SSAB, LKAB and Vattenfall have commenced building a rock cavern storage facility for fossil-free hydrogen gas on a pilot scale.
![[Image: Vattenfall]](https://www.world-energy.org/uploadfile/2021/0408/20210408022454825.jpg)
As part of the SSAB, LKAB and Vattenfall joint initiative HYBRIT, Hybrit Development AB is starting the construction of a hydrogen storage facility in Svartöberget to develop the technology for storage.
The project will be constructed next to HYBRIT’s pilot facility for direct reduction in Luleå, north of Sweden.
The investment cost of just over SEK 250m (€24.4m) is divided equally across the holding companies and the Swedish Energy Agency, which provides support via Industriklivet.
Fossil-free hydrogen, which will replace coal and coke, is a crucial part of the production technique for fossil-free iron and steel production, where emissions of carbon dioxide will be virtually eliminated.
Hydrogen storages are predicted to play a very important role in future power and energy balancing, and in large-scale hydrogen production.
The storage facility is expected to be ready and operational from 2022 until 2024.
Vattenfall head of strategy and HYBRIT chairman Andreas Regnell said: "We're really pleased that HYBRIT is continuing to lead the development of efficient production for fossil-free steel, as we're now also building a pilot storage facility for large-scale fossil-free hydrogen in Luleå.
"Storage provides the opportunity to vary demand for electricity and stabilise the energy system by producing hydrogen when there's a lot of electricity, for example in windy conditions, and to use stored hydrogen when the electricity system is under strain."

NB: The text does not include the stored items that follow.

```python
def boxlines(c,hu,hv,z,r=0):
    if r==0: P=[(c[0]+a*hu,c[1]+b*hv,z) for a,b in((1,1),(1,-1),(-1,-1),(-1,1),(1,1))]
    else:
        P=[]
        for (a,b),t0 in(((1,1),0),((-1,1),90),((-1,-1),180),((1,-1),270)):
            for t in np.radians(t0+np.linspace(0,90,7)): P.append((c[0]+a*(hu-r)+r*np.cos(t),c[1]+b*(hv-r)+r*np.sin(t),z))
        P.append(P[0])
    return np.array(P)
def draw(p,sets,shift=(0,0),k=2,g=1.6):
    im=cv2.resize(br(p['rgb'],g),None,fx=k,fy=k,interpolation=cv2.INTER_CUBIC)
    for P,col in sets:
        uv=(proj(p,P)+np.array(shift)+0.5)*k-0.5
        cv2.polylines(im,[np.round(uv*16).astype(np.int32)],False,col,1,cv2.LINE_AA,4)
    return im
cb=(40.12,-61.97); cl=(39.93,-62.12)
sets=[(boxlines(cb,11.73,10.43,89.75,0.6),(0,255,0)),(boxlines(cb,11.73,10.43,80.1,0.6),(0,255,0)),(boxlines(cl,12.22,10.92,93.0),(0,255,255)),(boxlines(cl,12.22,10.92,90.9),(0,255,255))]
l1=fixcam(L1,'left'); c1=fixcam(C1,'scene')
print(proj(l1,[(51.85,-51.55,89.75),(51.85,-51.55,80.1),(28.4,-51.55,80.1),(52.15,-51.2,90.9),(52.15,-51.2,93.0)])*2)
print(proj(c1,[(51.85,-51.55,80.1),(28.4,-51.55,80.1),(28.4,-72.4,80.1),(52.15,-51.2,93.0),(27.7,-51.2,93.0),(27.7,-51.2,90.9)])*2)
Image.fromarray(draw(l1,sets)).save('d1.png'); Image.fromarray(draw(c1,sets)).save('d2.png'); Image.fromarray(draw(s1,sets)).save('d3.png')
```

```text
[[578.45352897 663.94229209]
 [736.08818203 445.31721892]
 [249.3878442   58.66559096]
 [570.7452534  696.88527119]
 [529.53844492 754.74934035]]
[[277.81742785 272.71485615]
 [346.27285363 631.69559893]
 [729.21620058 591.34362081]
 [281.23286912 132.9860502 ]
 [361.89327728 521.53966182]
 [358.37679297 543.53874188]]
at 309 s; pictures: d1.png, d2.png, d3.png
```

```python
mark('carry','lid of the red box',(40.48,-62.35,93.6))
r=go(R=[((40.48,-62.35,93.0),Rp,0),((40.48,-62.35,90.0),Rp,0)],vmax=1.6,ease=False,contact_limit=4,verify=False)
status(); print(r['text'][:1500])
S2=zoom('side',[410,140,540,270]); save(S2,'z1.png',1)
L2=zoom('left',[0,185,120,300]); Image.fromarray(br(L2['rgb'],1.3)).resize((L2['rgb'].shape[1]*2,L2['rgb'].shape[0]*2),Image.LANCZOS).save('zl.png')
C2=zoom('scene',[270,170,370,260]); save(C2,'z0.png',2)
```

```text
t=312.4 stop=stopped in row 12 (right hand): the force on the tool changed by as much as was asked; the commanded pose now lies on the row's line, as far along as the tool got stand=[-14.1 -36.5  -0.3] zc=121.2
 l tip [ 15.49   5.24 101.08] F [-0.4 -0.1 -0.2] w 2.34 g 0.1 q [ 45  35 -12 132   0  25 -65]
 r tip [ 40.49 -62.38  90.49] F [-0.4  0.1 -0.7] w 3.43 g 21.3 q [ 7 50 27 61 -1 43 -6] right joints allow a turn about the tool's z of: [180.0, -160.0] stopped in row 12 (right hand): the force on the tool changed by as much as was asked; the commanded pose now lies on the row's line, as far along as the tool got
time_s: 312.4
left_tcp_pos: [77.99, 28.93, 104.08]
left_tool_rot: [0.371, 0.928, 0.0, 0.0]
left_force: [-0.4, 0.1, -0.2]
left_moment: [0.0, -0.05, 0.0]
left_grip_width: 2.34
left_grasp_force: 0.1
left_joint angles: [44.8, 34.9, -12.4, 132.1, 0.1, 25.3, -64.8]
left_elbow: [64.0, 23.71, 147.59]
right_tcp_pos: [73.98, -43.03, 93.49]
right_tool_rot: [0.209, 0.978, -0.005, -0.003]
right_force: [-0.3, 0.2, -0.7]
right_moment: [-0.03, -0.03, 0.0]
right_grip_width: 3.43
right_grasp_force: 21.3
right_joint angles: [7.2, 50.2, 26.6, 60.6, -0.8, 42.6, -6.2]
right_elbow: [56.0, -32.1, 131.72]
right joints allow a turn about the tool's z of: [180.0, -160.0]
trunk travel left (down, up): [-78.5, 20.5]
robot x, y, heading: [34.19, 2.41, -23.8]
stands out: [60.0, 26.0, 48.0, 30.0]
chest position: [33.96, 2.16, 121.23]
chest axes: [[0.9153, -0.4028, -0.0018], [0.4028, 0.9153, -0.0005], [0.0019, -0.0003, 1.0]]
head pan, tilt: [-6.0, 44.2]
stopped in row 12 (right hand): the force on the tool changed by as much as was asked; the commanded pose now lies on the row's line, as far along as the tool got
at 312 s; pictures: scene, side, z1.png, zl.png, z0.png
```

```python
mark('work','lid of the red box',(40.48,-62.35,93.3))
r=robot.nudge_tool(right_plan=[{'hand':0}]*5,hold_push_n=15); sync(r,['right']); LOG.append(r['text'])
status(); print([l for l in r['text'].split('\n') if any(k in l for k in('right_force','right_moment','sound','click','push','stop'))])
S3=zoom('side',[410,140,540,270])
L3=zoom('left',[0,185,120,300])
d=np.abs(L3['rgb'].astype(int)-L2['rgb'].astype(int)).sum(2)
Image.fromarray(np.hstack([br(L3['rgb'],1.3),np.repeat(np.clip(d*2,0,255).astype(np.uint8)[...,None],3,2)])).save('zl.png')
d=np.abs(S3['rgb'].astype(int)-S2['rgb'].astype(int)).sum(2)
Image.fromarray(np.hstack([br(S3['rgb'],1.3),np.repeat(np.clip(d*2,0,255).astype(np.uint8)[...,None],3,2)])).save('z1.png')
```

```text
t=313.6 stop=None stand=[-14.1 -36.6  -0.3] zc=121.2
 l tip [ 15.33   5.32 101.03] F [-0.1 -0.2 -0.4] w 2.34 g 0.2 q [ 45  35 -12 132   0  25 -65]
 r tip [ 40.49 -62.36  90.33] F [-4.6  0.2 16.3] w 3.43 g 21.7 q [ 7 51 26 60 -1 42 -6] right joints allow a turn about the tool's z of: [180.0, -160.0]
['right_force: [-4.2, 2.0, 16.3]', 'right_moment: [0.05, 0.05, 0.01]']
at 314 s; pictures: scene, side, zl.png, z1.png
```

SSAB technical director Martin Pei added: "By developing a method for hydrogen storage and securing access to fossil-free electricity, we're creating a value chain all the way out to customers where everything is fossil-free – from the mine to the electricity and to the finished steel.
"This is unique."
The 100 cubic metre hydrogen storage is being built in an enclosed rock cavern approximately 30 metres below ground.
Building the storage facility underground provides opportunities to ensure the pressure required to store large amounts of energy in the form of hydrogen in a cost-effective way.
The technology used is adapted to Scandinavian bedrock conditions and will now be developed further to handle the storage of hydrogen.